Étude et clonage d'une mutation conferant la résistance au vanadate à la H⁺-ATPpase plasmique de Saccharomyces cerevisiae
Institution:
Paris 11Disciplines:
Directors:
Abstract EN:
The plasma membrane H⁺-ATPase from fungi and plants are very similar. Their structure and mechanism are very close to reticulum sarcoplasmic Ca²⁺-ATPase and plasma membrane Na⁺/K⁺-ATPase from mammalien cells. Kinetic studies show that vanadate gives an hyperbolic inhibition of the ATPase activity. Physiologie studies of the ATPase specific activity during growth on glucose point out a decrease of the enzyme activity at the end of exponential growth. This decrease does not modify the kinetic parameters (Km for MgATP, I 50 for vanadate), and seems to be due to a regulation of the active enzyme amount. The pmal mutation confers to the S. Cerevisiae plasma membrane ATPase an in vitro vanadate resistance and an in vivo ethidium bromide resistance. This phenotype exists at every growth state in a glucose medium. The difference between in vivo phenotype of wild type and mutant strains allows a first screen which decreases the clone number to be tested for in vitro vanadate effect. Complementation experiments give Pma⁺ transformants, but this phenotype is very stable in every case. Such a stability indicates a complementation after integration of DNA fragments. This integration localisation on chromosome VII displays two different loci : the structural gene (PMA1) and the second one linked to PMA1 at 19 CM. The plasmids restriction maps indicate that the mutation is located in the protein carboxy end. The primary structure analysis enables us to pos tulate a potential vanadate site in this part of the plasma membrane ATPase.
Abstract FR:
La membrane plasmique des champignons et des plantes contient une H⁺-ATPase dont la structure et le mécanisme ressemblent fortement aux Ca²⁺-ATPases du reticulum sarcoplasmique et à la Na⁺/K⁺-ATPase des membranes plasmiques des cellules des mammifères.

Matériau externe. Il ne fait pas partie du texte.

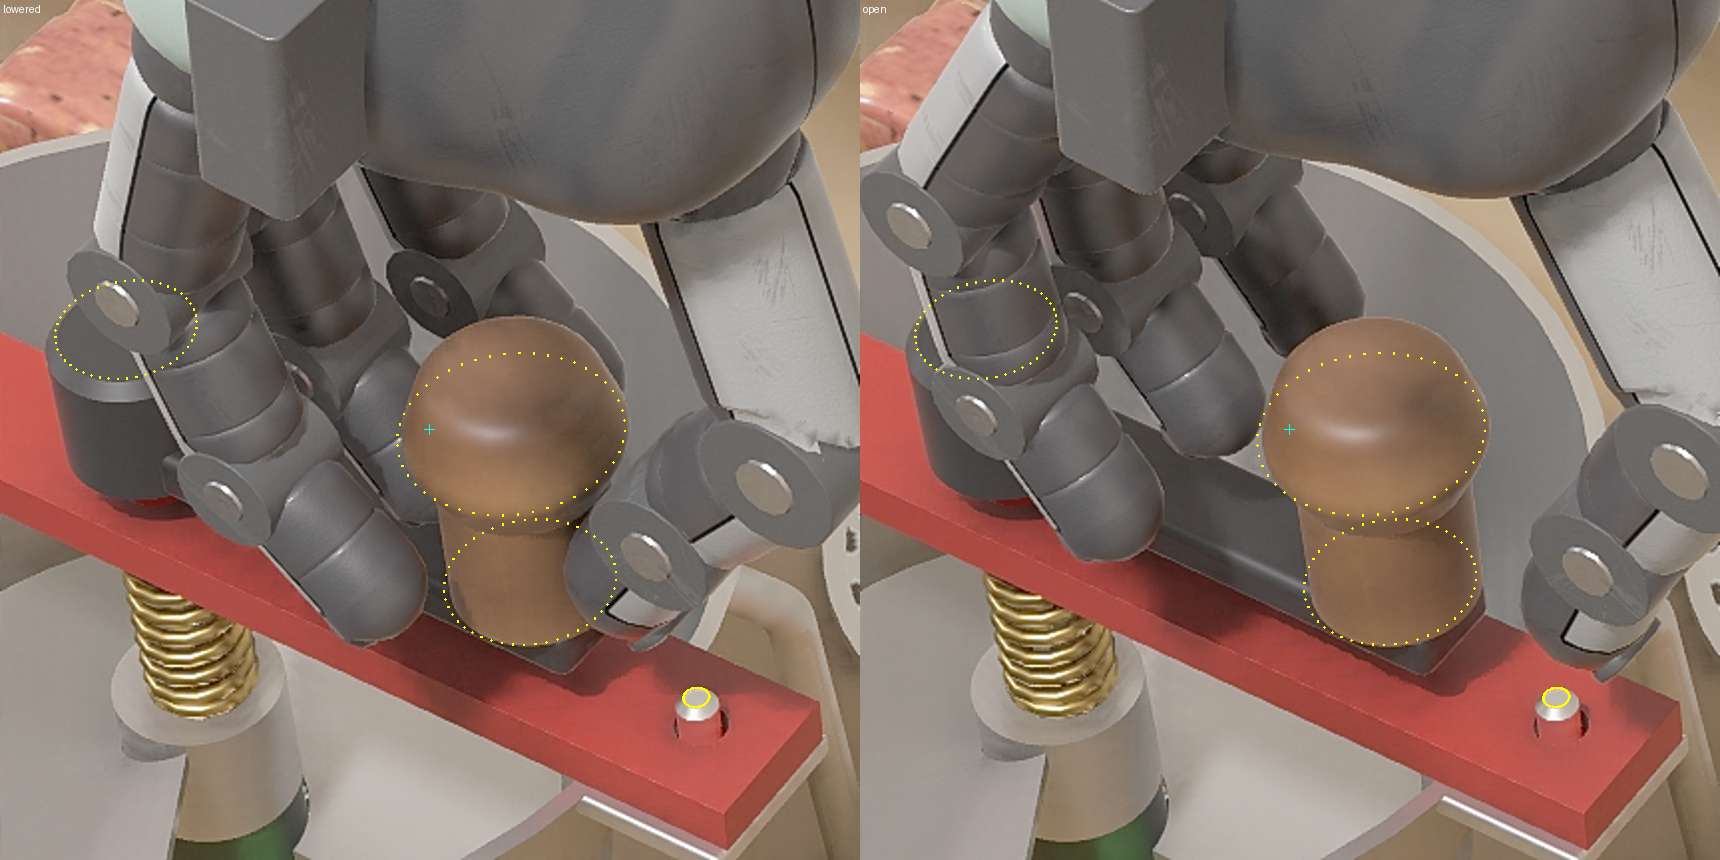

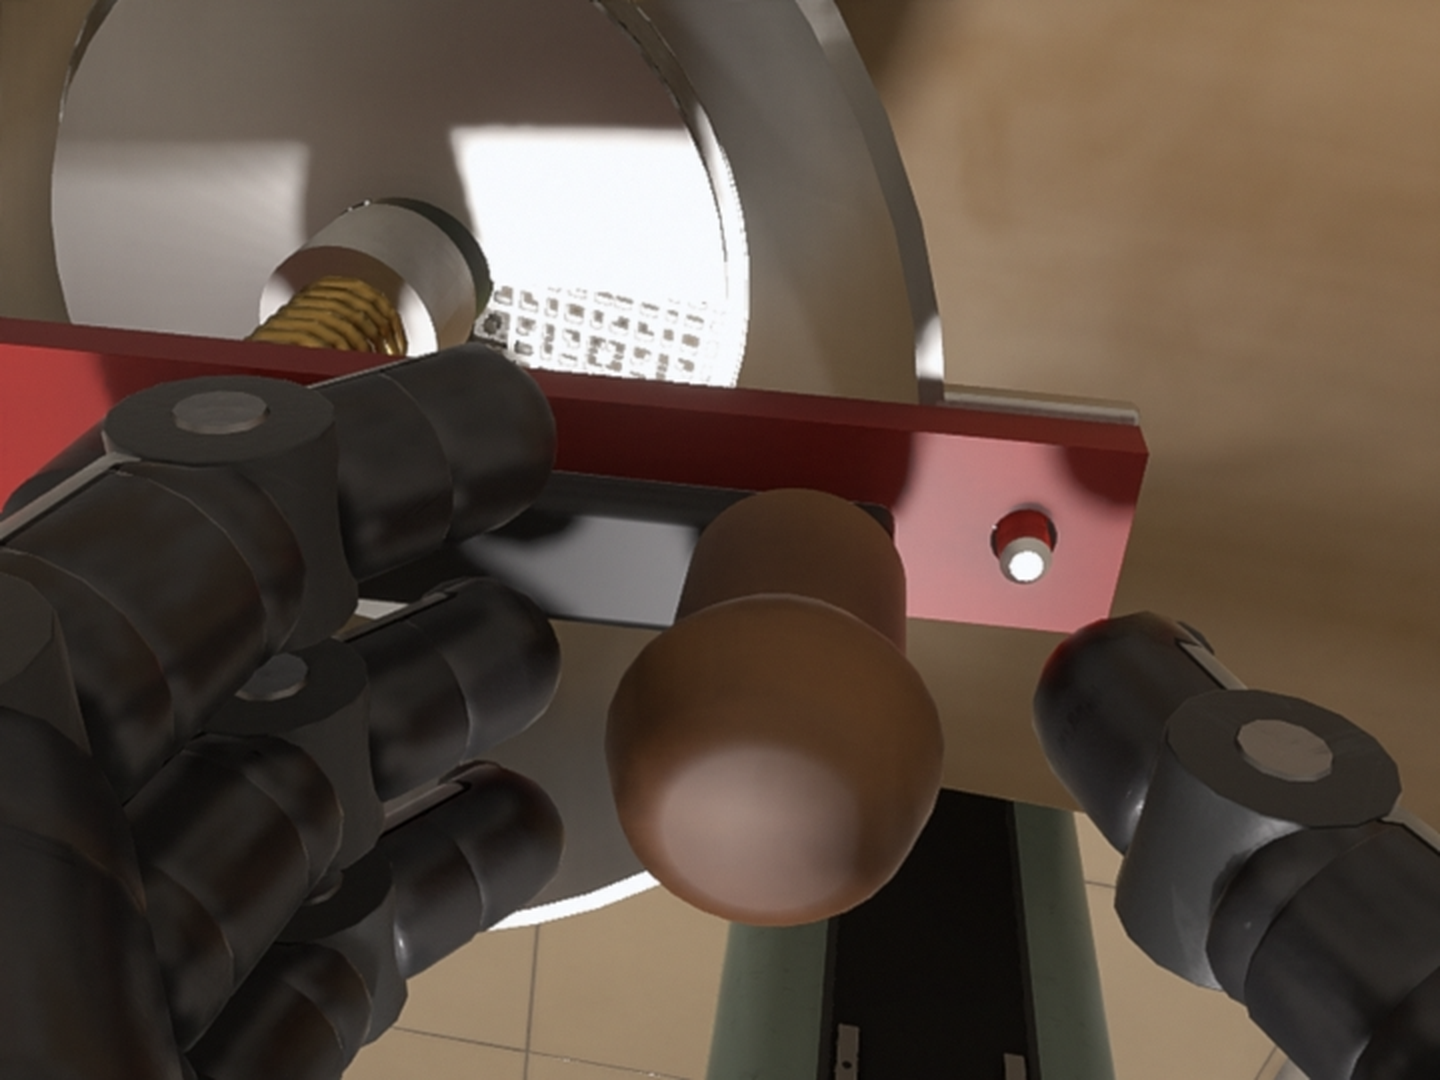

Des études de cinétique ont montré que le vanadate inhibe l'ATPase plasmique de Saccharomyces cerevisiae selon un mode hyperbolique. Des études physiologiques ont révélé une diminution de l'activité de l'enzyme en fin de croissance exponentielle en milieu riche glucosé. Cette diminution d'activité n'affecte que l'activité de l'enzyme et non ses caractéristiques cinétiques (Km pour le MgATP, I 50 pour le vanadate,. . . ). Elle devrait correspondre à une régulation de la quantité d'enzyme active. La mutation pmal confère à la H+-ATPase plasmique de S. Cerevisiae la résistance in vitro au vanadate. Cette résistance s'exprime à tous les stades de la croissance en milieu riche glucosé. L'analyse des phénotypes de résistance des souches sauvage et mutante à certains inhibiteurs alcalins hydrophobes, tels que le bromure d'éthidium et les diguanidines, a permis de mettre au point un premier crible de sélection in vivo pour le clonage par complémentation du gène PMA 1. Cette première étape permet de réduire considérablement le nombre de transformants à examiner in vitro pour la sensibilité au vanadate de leur activité ATPasique. Des expériences de complémentation fonctionnelle ont permis d'obtenir des colonies présentant le phénotype Pma⁺. Ce phénotype s'est révélé très stable pour tous les clones étudiés suggérant une complémentation après intégration des fragments d'ADN clonés. La localisation des fragments intégrés sur le chromosome VII a permis de définir deux loci : l'un correspondant au gène de structure (PMA1) et le deuxième étant situé à 19 CM de PMA 1. L'étude de la carte de restriction des fragments capables de complémenter la mutation pmal par intégration à son locus permet de situer cette dernière dans la partie carboxy terminale de la protéine codée par le gène de structure de l'ATPase. Les sites potentiels d'action du vanadate ont été analysés par l'étude de la séquence du gène de la H⁺-ATPase.